Close call for interest rates in South Africa
The South African Reserve Bank has divided opinion over whether it will cut interest rates again on Thursday or stay on hold to reinforce its commitment to its 3% inflation target.
Economists were narrowly split, with 13 in a Bloomberg survey expecting Governor Lesetja Kganyago’s monetary policy committee to keep the benchmark rate at 6.75, while 11 anticipated a 25-basis-point reduction.
Traders were also divided. Forward-rate agreements used to speculate on borrowing costs implied a 52% chance of a 25-basis-point cut.
For the year as a whole, markets priced in 57 basis points of easing, up from 50 basis points a week earlier.
Economists in a separate survey see the six-member panel split over the decision, with four expected to back a hold and two favouring a quarter-point reduction.
The decision, expected after 15h00 in Pretoria, will be the second since Finance Minister Enoch Godongwana formally endorsed the lower 3% inflation target, and comes as he prepares the annual budget, which will show whether spending increases are aligned with the new goal.
Patrick Buthelezi at Sanlam Investments expects the bank to cut.
But he said a more prudent approach might be to hold back until after the Feb. 25 budget, while also waiting for clarity on the path of administered prices and electricity tariffs.

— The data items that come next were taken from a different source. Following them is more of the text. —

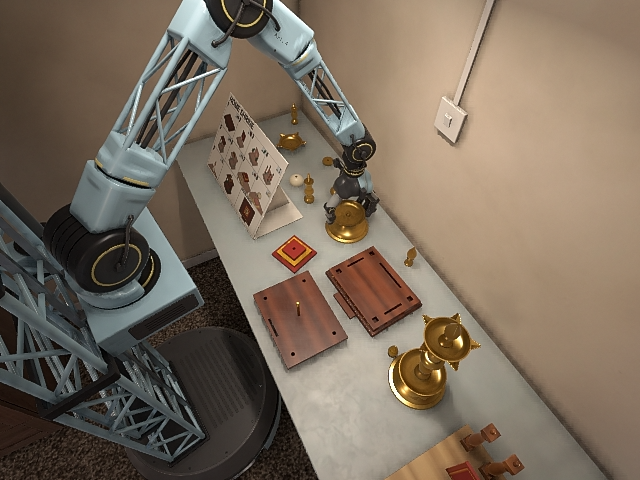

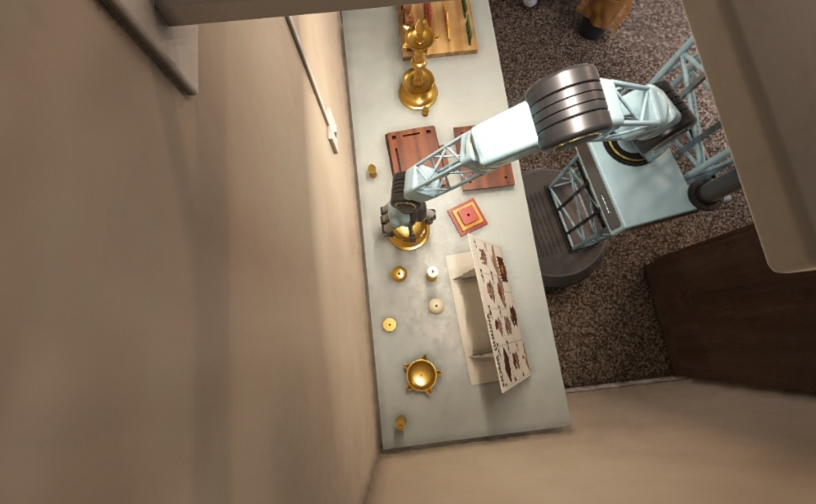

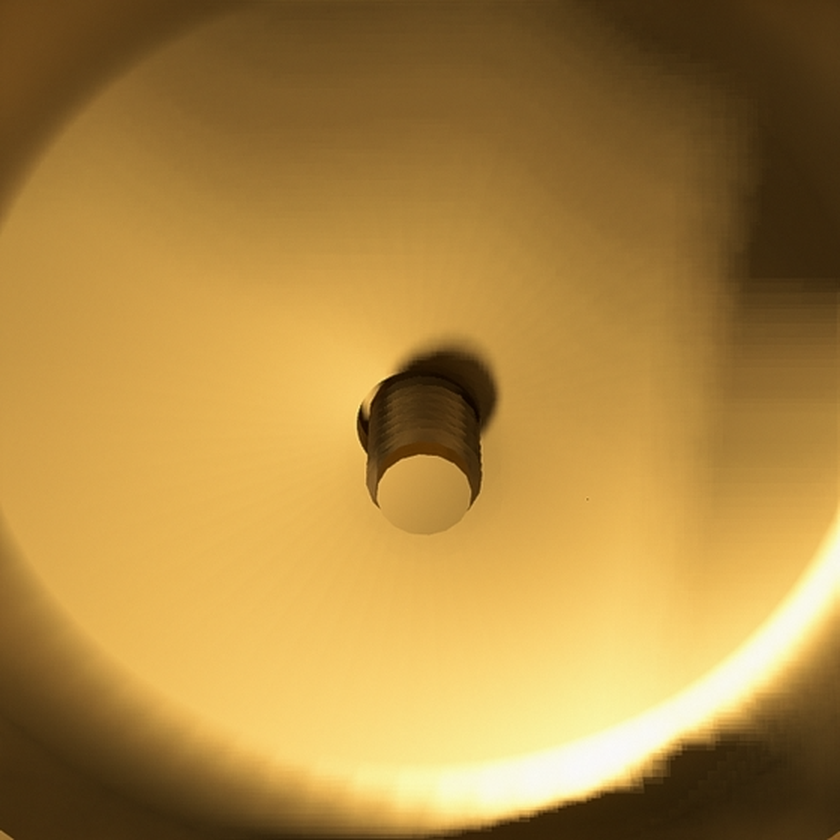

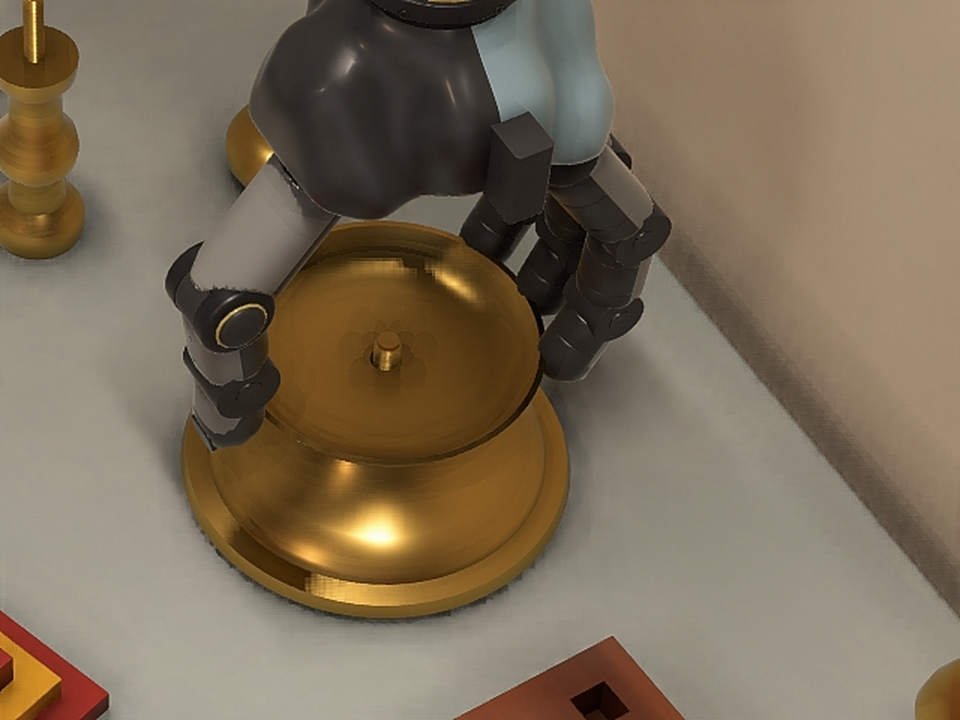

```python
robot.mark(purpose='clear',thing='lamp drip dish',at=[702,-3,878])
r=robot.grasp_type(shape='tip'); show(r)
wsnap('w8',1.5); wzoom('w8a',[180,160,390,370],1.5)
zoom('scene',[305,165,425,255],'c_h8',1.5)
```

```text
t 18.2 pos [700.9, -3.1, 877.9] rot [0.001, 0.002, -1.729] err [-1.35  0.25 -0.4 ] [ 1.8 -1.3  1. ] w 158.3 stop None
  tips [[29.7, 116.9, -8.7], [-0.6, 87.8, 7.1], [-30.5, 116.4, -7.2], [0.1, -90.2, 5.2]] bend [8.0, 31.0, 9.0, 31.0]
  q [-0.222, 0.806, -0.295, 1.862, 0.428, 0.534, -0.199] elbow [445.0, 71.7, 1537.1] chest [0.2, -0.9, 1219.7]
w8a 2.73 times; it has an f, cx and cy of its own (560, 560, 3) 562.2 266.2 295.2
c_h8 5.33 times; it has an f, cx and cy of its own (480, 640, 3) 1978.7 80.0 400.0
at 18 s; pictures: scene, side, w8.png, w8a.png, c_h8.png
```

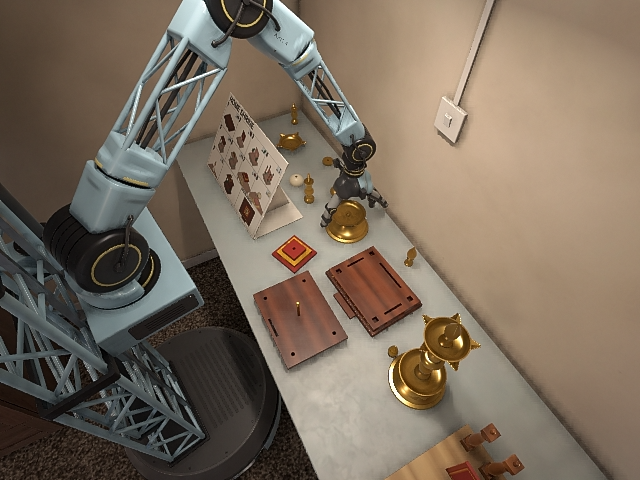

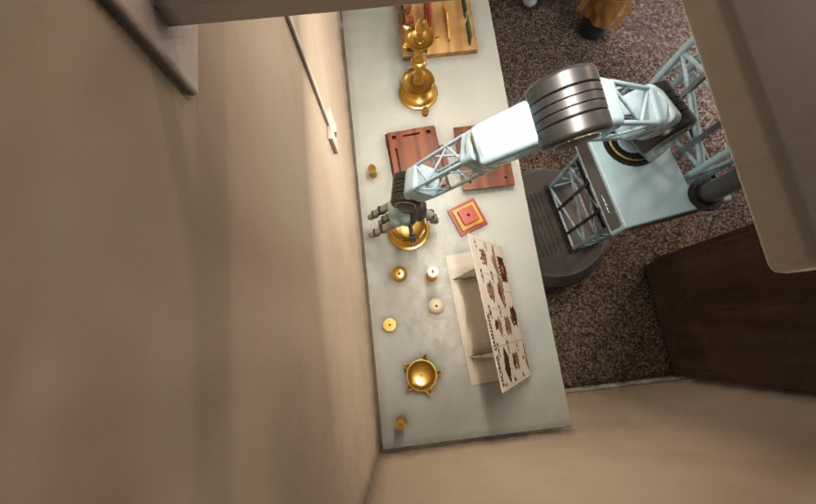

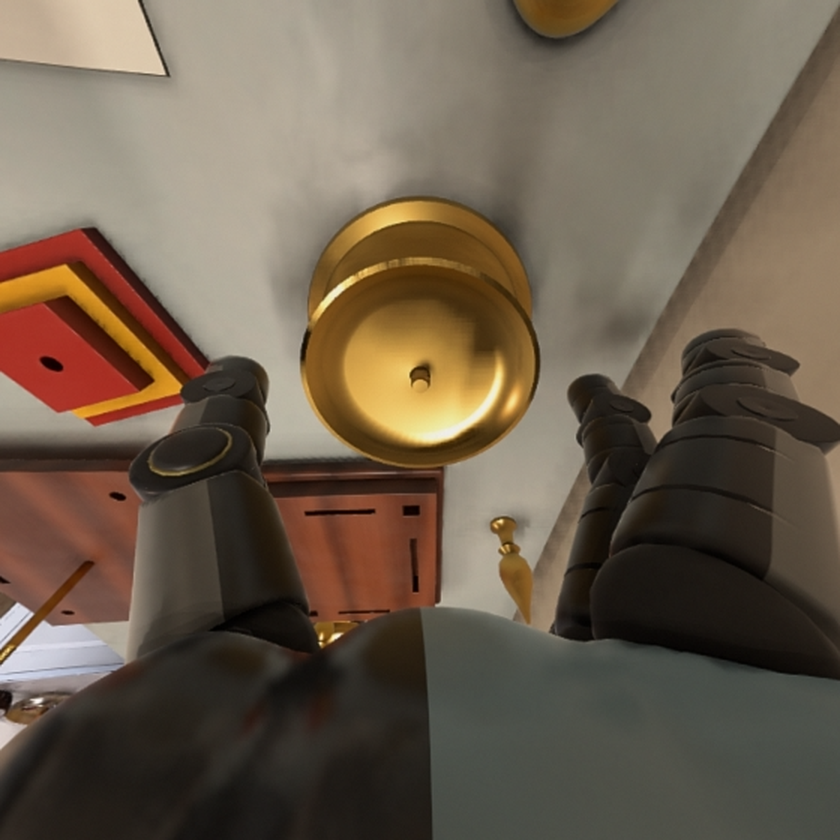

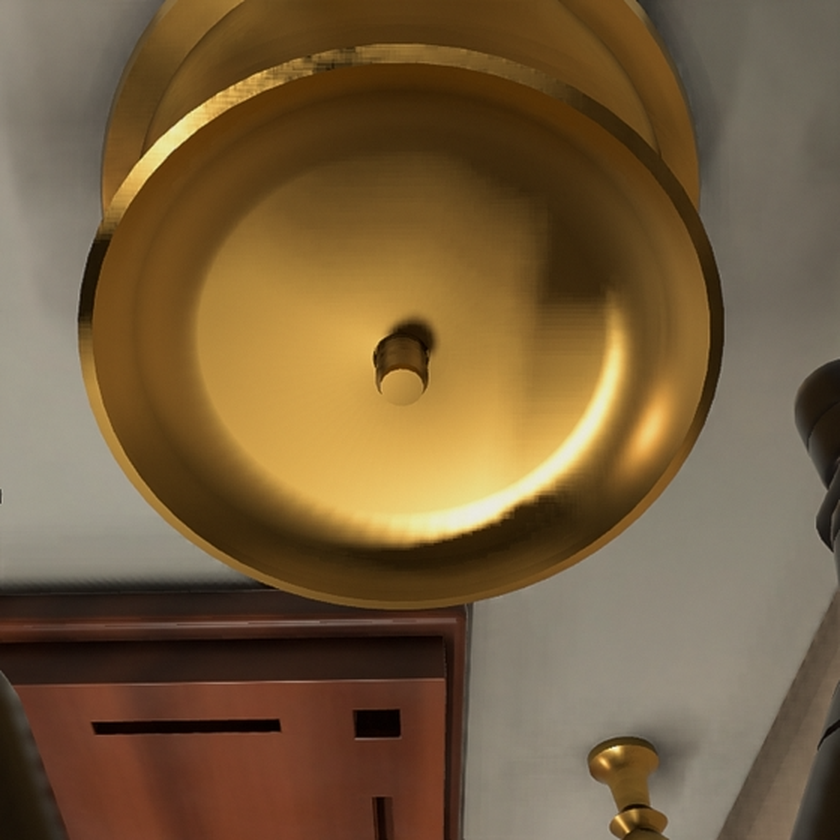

“I would wait a bit and cut a bit later,” Buthelezi said, citing the budget and the latest inflation figures for December, which showed a slight uptick to 3.6%.
“If you want to anchor inflation at 3%, you will allow restrictive monetary policy,” he said. “They’ll be divided on this decision; I don’t know which group will win that discussion.”
Others also expect a close call between those favouring a hike and those favouring a hold.
“Maybe they want to settle expectations around the target; they’re not there yet,” said Johann Els, chief economist for PSG Financial Services, who also expects a 25 basis points reduction. Though inflation expectations have cooled to 3.7%, they remain above the new target.
But “the combination of a lower forecast, a stronger rand, lower inflation expectations; I think we can see two or three rate cuts of 25 basis points each this year,” Els said.
The rand has rallied almost 8% against the dollar since the central bank’s November meeting, leaving it significantly stronger than policymakers had projected at the time.
That should help mute inflationary pressures by lowering import prices, and, as a result, the SARB is expected to lower its inflation forecast for this year.
On the other hand, potential downward revisions to medium-term inflation estimates may be partly offset by stronger growth expectations, prompting the MPC to deliver a dovish hold, BNP Paribas’ Jeffrey Schultz and Lior Kohanan wrote in a note.
“We maintain that a majority on the MPC favours a more patient approach to policy recalibration under the SARB’s new 3% inflation target,” they said. “We stick to our call for a quarterly pace of 25 basis point cuts in 2026 and a terminal rate of 6% reached by the end of the third quarter.”